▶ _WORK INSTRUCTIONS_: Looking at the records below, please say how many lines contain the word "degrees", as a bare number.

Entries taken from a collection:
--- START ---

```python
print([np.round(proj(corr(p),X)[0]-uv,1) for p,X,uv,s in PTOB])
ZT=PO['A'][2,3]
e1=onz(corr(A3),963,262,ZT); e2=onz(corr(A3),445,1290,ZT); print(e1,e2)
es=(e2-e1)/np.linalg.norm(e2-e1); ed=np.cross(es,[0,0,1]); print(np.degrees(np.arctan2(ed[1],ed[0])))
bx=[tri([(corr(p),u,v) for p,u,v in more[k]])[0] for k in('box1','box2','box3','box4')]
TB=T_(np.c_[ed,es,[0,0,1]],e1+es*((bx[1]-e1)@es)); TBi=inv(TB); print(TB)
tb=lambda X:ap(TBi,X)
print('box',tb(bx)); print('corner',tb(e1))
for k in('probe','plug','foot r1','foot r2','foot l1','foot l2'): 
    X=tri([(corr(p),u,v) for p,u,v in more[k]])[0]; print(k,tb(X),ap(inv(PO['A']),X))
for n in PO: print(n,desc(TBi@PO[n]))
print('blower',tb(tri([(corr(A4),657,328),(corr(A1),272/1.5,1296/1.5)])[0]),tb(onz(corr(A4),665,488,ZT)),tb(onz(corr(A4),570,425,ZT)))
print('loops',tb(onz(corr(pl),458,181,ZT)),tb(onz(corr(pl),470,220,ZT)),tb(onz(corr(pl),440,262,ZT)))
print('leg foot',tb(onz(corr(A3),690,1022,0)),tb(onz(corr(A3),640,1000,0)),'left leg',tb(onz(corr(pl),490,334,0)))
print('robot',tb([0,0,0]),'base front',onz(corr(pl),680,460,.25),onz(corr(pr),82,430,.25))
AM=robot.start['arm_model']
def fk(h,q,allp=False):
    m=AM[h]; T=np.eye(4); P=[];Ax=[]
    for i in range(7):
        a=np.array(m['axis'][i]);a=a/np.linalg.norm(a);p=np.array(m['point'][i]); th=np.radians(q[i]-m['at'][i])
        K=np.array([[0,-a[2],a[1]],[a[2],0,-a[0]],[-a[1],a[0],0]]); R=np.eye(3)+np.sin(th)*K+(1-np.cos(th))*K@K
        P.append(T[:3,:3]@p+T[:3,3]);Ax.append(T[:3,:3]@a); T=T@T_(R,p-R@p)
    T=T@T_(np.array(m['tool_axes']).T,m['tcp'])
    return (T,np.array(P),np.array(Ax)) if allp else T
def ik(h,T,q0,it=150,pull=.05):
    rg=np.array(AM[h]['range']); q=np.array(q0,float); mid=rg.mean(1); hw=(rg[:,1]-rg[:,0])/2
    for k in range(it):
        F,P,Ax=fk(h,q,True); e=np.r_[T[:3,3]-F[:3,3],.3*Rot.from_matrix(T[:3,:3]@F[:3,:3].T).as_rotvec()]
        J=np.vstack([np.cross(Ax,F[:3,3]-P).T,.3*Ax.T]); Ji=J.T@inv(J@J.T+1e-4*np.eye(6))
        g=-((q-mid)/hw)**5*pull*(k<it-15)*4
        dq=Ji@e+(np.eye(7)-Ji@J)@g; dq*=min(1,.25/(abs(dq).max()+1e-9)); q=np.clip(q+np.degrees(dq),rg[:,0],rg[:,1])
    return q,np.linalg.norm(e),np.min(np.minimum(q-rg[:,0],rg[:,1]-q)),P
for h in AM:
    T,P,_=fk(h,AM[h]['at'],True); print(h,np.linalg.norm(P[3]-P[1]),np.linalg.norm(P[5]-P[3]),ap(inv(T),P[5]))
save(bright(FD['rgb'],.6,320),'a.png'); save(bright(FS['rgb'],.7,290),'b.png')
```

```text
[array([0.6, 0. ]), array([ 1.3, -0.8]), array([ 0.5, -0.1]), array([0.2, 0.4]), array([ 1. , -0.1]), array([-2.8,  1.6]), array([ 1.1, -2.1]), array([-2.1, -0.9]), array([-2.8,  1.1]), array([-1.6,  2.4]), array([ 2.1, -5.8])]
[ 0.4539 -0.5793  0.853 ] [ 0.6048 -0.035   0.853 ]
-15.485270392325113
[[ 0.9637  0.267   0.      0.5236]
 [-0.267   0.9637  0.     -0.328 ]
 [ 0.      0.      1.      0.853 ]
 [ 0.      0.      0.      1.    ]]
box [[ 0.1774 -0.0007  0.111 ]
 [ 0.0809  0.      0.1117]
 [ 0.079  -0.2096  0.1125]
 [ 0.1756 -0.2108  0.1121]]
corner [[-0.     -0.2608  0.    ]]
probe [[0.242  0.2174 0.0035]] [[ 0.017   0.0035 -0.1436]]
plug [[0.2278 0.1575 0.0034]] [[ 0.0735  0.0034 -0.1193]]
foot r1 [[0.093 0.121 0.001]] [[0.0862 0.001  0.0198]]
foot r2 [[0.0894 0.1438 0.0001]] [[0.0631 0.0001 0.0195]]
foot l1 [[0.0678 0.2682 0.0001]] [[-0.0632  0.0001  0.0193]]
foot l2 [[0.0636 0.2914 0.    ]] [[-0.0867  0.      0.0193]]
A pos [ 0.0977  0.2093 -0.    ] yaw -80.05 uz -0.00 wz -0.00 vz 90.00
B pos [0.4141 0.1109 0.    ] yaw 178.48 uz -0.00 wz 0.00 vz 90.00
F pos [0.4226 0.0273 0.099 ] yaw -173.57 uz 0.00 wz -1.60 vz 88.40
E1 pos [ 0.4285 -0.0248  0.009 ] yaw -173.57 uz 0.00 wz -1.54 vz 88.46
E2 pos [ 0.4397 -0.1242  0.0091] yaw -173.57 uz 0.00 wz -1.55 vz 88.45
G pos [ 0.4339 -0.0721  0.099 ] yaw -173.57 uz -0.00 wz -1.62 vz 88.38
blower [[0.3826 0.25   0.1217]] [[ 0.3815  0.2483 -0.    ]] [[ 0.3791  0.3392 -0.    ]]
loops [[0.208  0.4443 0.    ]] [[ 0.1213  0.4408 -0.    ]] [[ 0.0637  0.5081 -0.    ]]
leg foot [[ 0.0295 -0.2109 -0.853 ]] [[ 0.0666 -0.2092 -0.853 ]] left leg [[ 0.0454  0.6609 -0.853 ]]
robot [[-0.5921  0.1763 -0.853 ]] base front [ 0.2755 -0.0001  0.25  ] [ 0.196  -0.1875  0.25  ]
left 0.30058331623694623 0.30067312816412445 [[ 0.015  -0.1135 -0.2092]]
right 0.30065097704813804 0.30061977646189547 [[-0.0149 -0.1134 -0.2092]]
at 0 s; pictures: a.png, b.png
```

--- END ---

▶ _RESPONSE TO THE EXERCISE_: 2